Tree Canopy and Greenspaces for All
Ottawa is nestled between three mighty rivers and tributaries encompassing extensive wetlands, woodlands and pockets of rich biodiversity. These ecosystems help protect the city as a whole from extreme weather events. Abundant parks and pathways also provide valuable avenues for people to access the mental and physical health benefits of being active in nature. The Official Plan intends to protect these assets, and has put in place specific policies that do so.
It does a much poorer job, however, with respect to neighbourhood tree canopy and protections for parks and open spaces in urban areas.
1. The draft Official Plan sets a tree canopy target of 40% averaged over the entire urban area, including significant tree canopy provided by the Greenbelt. This target lacks ambition and specifics with respect to tree-desert neighbourhoods that often also house the city’s most marginalized and vulnerable communities. A city-wide average is just not good enough. We want the Official Plan to commit to eliminating tree-deserts.
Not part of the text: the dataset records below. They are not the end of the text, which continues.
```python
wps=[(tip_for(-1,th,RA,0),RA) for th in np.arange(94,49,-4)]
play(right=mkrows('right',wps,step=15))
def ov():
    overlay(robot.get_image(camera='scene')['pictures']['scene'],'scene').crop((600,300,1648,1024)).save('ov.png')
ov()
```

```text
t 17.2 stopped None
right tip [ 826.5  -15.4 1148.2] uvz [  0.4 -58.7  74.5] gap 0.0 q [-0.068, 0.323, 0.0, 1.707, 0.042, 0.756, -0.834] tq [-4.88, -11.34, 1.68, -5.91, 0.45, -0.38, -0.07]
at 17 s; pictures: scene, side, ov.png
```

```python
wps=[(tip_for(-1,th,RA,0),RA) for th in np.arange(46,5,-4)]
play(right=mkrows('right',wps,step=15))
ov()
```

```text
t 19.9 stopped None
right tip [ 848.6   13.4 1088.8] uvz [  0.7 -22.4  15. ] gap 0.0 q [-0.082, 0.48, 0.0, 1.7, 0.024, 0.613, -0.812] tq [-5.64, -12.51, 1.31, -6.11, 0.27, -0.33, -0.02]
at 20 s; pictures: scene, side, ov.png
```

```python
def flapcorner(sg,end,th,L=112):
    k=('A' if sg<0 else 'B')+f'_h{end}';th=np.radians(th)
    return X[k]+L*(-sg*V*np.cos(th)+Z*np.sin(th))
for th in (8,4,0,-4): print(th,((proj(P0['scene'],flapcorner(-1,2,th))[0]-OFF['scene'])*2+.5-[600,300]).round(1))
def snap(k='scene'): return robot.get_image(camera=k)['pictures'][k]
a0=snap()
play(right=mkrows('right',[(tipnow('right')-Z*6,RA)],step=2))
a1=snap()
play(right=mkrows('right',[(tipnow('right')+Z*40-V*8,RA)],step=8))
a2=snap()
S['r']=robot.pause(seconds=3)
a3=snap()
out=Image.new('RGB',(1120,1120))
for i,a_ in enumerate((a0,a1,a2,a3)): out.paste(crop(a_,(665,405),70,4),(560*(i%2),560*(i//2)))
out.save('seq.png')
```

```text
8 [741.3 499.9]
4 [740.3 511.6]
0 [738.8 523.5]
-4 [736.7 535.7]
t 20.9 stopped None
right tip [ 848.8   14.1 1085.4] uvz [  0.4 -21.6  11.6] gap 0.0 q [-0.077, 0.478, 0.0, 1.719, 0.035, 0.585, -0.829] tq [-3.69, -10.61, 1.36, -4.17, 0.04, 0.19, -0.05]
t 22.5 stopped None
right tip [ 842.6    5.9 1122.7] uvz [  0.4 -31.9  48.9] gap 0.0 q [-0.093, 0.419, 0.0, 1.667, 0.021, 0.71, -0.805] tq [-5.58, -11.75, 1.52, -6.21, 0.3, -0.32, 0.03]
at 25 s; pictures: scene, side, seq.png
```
2. Neighbourhoods with mature tree canopy, particularly inside the Greenbelt, are at high risk of steady decline in tree canopy. Similar threats will soon come to Ottawa’s suburban neighbourhoods as well. Defending trees one at a time has proven to be a losing battle. We need to defend the neighbourhood forest, not just individual trees.
3. We want the Official Plan to commit to using existing, detailed 2017 baseline data (already paid for by taxpayers) to set and defend neighbourhood tree canopy targets. Without neighbourhood level targets and aggressive tree protections and replacement programs, the draft Official Plan offers no policy path to address significant inequities in tree canopy across the city, or keep cover in treed neighbourhoods experiencing intense development.
4. The draft Official Plan provides residents with higher targets for access to greenspace than in the past. This is great progress. However, protections for parks, open spaces and small public woodlots are not as strong as they need to be in the face of development pressure. Recent incidents in places such as the Ottawa Hospital, the Hunt Club Pine Plantation, Mechanicsville Embassy site, Besserer Park in Sandy Hill, the Kanata Golf Course development and Nantes Woods in Orleans underline this vulnerability. We want the Official Plan to enhance protections for parks, open spaces and woodlots. It must take a firmer stance against dealing away sections of parks or allowing passive open greenspaces in the urban area to transition into new developments.
5. We want the Official Plan to commit to regularly monitoring access to greenspace at the neighbourhood level and to using this information to aggressively address persistent inequities in urban and suburban areas.